The Telegraph has reported that the government is spending upwards of £1 million a day to store 10,000 shipping containers at Felixstowe, Suffolk. The containers are full of essential PPE, including masks, gloves, and aprons.
The port is owned by Hutchison UK, who charges £47.38 daily for containers stored for two weeks or longer. Despite the NHS reporting a serious shortage of PPE, around 11,000 shipping containers accumulated at the quay last week.
It is estimated that the government spent £520,000 of taxpayer funds for a single day’s storage. Experts contend that shipping companies tend to charge £75 per container for every day that a unit is not returned within the allocated time frame. This serves to deter users from overusing the storage facility.
If the supplies were retrieved and the containers returned in time, these payments would have been unnecessary. But storage space at healthcare facilities across the UK was reportedly insufficient for further accommodation. This has caused the government to store excess supplies and find alternative methods of storage. It is believed that there are smaller backlogs at other ports.
In response to this report, a government spokesperson has stated: “We have a storage network in place that lets us access and manage our PPE supply to meet demand throughout the winter.” The government has admitted to stockpiling in September, when a bigger, second wave of COVID was expected to hit. According to its own figures, Downing Street gathered a stockpile of 32 billion supplies, which is seven times the amount allocated to the NHS and care home in the UK.
The spokesperson added: “The amount of PPE stock held on quay at Felixstowe is already coming down rapidly, from nearly 7,000 containers in late October to under 4,000 now, with further reductions expected up to Christmas.”

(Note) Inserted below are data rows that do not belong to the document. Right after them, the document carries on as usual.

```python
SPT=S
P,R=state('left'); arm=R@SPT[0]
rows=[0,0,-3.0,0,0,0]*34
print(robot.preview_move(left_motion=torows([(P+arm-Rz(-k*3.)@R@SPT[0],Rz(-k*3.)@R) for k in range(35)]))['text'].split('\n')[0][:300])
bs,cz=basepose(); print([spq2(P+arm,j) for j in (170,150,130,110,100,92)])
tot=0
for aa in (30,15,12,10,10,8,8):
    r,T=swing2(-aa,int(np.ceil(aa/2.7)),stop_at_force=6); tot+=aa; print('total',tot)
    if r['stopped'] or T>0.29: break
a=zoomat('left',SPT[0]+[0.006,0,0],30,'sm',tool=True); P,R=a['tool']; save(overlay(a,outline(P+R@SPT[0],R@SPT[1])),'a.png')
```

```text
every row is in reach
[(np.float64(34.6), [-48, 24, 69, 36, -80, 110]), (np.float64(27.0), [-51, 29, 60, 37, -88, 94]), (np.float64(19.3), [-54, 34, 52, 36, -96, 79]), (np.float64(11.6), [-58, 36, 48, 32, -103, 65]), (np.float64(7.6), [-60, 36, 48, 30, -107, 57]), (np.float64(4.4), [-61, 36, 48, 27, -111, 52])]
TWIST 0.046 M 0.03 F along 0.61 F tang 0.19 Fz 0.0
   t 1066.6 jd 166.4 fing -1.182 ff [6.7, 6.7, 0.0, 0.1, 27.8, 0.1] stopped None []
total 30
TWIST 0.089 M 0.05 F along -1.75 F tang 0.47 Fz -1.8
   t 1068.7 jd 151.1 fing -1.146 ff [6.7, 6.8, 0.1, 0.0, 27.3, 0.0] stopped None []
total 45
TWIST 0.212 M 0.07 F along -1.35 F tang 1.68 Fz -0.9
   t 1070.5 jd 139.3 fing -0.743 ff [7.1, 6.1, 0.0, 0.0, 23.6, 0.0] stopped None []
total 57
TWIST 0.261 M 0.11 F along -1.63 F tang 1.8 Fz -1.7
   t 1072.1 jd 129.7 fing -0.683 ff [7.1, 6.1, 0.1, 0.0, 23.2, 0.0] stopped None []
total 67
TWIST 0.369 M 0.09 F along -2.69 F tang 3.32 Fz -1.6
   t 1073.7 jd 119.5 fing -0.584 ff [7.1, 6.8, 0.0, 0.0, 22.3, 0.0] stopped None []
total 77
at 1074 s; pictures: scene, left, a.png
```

Eleanor Hadland, a ports analyst at maritime research consultancy Drewry, shared this information: “If you leave your container in the main port yard it gradually gets more and more expensive to store it there. It’s a little bit like airport parking, imagine going away for a two-week holiday and leaving your car in the short stay car park at Heathrow. It’s not something you’d want to do.”
Unions across the country have argued that the governments backlogs and contradictory advice has caused frontline workers to operate high-risk procedures without adequate protection in place. The mismanagement of PPE supplies has caused immense concern to the NHS.
Reports suggested that the government had moved containers elsewhere, but on Saturday, approximately 9,000 containers full of PPE remained at the Felixstowe port.
An anonymous source told The Telegraph: “Somebody got caught short in the first wave and they’ve compensated, and probably overcompensated, by buying tonnes of PPE and the whole thing wasn’t thought through fully.
“They went out, bought loads of it and nobody thought: ‘Well, what are we going to do with all this PPE once we get it, where are we going to store it?’ So all this PPE has arrived and no one knows quite what to do with it now because it’s arrived an awful lot more quickly than it can be used.”